È necessario che i governi comincino quanto prima a ricostituire i rapporti incrinati dal dibattito sull'Iraq, dal momento che in assenza di un'armonia internazionale lo sviluppo – che dipende dal multilateralismo – verrebbe a soffrirne.
È questo il pensiero del Segretario Generale della ICC Maria Livanos Cattaui che, in un intervento sulla International Herald Tribune. esprime le sue preoccupazioni in ordine al deterioramento dei rapporti tra Europa e Stati Uniti, causati dalle forti divergenze di opinioni sulla soluzione della crisi irachena. Le animosità che sono emerse nei rapporti transatlantici hanno causato un profondo disagio tra la comunità imprenditoriale occidentale. Il mondo delle imprese è concorde nel sollecitare i governi a rafforzare i rapporti reciproci e la cornice di regole che rendono possibili gli investimenti e il commercio. Le imprese hanno fiducia in tali regole e nelle istituzioni che ad esse sovrintendono: il multilateralismo è una risorsa preziosa che non deve essere sprecata. Cattaui si dice convinta che il boicottaggio (non ufficiale) dei prodotti francesi negli Stati Uniti è destinato a svanire rapidamente come tutte le reazioni dettate dal momento contingente. Per le imprese è assai più importante ristabilire la fiducia e i rapporti amichevoli tra governi, fiducia che si riflette nelle relazioni produttive ed economiche. Le buone relazioni tra Stati Uniti e Europa – principali aree economiche a livello mondiale – dovrebbero costituire la preoccupazione principale, vista la crescente dipendenza reciproca tra USA e UE. Cattaui si dice certa che
una volta raggiunta l'armonia di intenti tra le due potenze, vi siano buone possibilità di coinvolgere altre nazioni, come dimostra – per fare un esempio – l'esito positivo degli sforzi congiunti in favore del proseguimento dei negoziati di Doha tra il rappresentante del governo USA, Robert Zoellick, e il Commissario europeo, Pascal Lamy, nel novembre 2001. Il Segretario Generale della ICC sottolinea inoltre l'importanza del dopo-Doha e della necessità di risolvere il nodo delle riforme dell'agricoltura.

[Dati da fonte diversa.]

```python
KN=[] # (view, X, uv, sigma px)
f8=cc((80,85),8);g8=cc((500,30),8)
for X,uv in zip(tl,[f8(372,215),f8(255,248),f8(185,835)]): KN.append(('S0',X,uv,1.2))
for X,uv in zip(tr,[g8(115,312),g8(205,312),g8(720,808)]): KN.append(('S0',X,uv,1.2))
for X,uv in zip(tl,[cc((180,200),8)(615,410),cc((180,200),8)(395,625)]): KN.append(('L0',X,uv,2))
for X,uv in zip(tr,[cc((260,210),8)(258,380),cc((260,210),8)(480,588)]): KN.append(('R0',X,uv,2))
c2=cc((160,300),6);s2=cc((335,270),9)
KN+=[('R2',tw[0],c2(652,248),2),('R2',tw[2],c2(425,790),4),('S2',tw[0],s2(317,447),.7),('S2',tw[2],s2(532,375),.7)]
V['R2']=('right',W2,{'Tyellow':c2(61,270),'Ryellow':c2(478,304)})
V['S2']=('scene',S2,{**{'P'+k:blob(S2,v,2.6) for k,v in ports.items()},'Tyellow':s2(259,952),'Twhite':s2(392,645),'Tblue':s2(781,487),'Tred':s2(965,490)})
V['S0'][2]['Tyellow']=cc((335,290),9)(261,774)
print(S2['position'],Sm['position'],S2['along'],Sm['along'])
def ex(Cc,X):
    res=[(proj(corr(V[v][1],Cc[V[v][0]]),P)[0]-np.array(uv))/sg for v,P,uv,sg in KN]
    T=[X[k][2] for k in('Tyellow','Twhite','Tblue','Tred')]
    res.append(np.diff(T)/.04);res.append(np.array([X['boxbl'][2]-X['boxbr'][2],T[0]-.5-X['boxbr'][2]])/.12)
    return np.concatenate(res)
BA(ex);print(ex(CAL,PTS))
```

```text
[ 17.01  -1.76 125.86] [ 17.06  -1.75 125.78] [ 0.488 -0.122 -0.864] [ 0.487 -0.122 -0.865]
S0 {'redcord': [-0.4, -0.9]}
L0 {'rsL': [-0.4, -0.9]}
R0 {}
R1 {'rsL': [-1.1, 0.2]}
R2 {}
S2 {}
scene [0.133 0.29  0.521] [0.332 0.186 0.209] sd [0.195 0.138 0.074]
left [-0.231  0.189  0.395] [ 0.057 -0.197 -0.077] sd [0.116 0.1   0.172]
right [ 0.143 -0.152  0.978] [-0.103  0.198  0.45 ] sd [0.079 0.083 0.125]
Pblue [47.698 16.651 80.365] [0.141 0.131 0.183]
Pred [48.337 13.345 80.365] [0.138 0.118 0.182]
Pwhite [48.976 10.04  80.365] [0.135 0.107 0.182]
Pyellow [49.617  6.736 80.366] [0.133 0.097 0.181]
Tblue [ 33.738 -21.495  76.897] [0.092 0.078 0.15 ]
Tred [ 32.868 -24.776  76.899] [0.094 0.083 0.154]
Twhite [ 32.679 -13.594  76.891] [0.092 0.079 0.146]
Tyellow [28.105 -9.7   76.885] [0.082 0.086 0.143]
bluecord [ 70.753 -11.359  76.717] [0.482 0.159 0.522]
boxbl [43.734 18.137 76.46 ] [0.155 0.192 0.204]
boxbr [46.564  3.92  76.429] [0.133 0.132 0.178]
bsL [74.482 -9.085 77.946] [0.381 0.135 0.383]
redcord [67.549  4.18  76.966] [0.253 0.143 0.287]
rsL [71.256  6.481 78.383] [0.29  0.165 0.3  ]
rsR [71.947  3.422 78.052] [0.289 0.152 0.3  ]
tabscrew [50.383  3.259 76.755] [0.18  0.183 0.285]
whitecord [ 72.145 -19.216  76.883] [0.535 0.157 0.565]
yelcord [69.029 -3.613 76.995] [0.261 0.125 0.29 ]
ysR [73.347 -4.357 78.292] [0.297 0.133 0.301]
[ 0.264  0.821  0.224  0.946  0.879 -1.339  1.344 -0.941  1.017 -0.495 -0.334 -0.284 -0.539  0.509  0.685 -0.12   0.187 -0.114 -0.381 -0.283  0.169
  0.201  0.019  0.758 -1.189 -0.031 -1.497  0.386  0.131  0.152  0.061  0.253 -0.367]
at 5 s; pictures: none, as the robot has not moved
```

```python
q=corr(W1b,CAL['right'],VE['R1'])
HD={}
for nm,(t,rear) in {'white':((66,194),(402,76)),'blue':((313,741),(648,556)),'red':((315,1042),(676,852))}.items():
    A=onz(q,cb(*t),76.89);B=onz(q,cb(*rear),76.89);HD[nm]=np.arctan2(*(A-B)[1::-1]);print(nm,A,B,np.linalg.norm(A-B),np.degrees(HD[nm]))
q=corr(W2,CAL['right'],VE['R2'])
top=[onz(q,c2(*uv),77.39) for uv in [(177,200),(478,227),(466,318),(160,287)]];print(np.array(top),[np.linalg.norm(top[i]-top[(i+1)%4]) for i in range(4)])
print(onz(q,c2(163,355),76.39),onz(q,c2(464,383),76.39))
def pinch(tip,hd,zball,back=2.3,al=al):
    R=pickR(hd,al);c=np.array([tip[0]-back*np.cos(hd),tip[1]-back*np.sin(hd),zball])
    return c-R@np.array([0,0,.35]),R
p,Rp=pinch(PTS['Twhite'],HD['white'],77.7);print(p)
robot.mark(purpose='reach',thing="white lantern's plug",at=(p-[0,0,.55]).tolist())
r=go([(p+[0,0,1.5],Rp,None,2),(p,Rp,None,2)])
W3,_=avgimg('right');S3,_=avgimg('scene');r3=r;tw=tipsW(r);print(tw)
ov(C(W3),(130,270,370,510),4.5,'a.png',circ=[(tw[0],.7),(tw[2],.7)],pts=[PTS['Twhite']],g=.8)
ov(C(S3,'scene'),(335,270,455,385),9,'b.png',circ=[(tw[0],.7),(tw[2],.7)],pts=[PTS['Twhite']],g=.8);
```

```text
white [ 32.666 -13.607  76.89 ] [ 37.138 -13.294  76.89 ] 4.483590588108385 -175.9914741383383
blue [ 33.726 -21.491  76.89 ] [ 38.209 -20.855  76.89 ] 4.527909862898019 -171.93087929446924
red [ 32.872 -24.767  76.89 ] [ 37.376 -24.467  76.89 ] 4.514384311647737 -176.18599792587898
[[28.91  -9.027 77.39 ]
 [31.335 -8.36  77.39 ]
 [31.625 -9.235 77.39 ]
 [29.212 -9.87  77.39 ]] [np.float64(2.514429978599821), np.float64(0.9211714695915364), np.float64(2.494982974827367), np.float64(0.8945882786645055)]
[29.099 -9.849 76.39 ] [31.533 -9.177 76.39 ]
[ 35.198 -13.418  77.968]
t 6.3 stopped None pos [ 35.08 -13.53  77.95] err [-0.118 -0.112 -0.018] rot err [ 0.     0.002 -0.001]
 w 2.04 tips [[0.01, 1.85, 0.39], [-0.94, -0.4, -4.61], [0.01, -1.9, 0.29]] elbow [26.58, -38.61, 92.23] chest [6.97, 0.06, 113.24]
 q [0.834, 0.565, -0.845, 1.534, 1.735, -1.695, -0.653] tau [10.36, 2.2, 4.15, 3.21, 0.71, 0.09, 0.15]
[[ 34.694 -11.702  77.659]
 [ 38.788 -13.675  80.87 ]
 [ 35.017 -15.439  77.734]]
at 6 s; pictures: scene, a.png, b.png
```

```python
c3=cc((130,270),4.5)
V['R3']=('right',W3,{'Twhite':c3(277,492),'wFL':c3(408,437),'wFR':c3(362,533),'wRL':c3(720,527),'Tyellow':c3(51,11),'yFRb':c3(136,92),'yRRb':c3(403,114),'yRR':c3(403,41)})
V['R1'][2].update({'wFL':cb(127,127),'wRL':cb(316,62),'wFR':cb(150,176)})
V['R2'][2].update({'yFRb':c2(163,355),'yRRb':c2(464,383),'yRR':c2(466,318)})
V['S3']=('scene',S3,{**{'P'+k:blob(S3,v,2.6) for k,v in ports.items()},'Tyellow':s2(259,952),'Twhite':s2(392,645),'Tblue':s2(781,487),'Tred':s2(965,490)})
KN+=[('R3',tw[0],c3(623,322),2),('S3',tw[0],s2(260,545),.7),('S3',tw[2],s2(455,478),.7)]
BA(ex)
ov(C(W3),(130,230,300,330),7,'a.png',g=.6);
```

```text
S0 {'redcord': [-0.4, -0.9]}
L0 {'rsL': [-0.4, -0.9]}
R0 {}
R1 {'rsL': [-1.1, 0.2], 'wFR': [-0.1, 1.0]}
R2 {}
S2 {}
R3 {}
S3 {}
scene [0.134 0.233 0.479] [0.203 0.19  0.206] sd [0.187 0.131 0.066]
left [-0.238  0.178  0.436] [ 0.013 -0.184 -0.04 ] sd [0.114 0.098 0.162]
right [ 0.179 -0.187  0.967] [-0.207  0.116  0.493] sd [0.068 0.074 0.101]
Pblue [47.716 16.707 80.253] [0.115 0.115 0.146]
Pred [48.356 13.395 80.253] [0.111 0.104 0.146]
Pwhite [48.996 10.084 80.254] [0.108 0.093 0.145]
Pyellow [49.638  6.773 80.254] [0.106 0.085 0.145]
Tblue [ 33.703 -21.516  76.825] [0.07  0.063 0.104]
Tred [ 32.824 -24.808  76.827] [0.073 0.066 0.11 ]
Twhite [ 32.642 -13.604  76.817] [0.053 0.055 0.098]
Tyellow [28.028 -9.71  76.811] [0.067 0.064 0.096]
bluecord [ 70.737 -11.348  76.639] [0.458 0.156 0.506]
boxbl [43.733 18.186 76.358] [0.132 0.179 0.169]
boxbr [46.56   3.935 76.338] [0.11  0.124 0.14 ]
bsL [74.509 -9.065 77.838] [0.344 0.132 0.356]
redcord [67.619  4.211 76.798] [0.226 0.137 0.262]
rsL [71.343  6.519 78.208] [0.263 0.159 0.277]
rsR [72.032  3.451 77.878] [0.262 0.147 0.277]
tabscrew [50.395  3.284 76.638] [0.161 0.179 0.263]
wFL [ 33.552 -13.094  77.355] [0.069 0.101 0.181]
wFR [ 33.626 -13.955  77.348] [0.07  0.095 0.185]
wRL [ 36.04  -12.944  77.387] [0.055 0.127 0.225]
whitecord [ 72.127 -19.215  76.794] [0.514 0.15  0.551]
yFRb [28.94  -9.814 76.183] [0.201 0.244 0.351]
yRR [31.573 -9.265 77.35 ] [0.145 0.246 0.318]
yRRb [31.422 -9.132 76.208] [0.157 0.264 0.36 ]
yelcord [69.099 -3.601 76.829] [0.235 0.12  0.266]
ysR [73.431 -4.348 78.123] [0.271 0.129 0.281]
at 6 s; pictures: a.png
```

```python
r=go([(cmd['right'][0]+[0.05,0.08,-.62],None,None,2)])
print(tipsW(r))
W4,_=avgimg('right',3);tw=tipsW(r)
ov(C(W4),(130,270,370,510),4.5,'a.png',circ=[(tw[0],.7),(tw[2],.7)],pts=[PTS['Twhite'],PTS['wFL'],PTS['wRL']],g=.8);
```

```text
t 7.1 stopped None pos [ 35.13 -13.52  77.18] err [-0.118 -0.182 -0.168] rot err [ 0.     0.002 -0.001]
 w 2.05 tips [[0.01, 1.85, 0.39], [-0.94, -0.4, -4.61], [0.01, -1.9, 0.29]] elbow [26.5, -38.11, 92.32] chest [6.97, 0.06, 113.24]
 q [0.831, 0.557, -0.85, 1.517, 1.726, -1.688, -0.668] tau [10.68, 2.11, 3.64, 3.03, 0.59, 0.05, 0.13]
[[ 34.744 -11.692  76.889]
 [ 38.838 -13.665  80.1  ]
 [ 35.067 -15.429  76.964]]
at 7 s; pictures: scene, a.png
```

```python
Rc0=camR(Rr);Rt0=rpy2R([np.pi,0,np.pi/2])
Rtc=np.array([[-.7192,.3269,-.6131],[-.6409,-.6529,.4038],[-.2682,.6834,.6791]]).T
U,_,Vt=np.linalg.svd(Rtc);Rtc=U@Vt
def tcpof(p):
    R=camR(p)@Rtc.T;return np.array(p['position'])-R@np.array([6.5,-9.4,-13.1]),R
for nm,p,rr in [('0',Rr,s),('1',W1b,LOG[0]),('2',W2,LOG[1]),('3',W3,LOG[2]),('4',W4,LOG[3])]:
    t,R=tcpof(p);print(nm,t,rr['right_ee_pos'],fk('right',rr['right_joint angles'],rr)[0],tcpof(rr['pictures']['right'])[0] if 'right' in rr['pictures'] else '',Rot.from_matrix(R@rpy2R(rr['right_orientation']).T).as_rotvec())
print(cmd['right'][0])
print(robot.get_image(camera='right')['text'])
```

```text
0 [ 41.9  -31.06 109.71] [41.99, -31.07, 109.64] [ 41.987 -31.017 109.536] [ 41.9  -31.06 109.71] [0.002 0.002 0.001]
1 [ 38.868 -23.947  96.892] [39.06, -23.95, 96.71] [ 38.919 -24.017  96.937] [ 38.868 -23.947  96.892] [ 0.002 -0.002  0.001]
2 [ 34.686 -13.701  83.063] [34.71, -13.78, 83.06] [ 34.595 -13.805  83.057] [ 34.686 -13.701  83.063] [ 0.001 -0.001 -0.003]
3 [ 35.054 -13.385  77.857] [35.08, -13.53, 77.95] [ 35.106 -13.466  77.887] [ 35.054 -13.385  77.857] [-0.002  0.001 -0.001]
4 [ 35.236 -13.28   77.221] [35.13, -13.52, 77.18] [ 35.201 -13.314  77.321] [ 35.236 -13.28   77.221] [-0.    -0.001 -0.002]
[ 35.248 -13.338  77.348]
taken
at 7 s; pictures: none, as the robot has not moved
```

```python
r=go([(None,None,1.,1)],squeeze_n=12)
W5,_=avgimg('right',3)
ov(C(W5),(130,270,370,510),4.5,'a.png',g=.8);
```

Senza un accordo su questo tema sarà impossibile giungere ad un'intesa su altre questioni commerciali, come i servizi, che da soli costituiscono il 70% dell'attività economica mondiale. La WTO, conclude Cattaui, è un esempio di ‘multilateralismo all'opera' e i governi membri ne accettano l'autorità come fonte e istanza di tutela delle regole del commercio internazionale. Da qui, l'importanza di rilanciare e portare al successo a Cancún il round di negoziati come stabilito a Doha, a dimostrazione del fatto che lo spirito della cooperazione multilaterale che caratterizza l'Organizzazione Mondiale del Commercio è ancora vivo e in buona salute.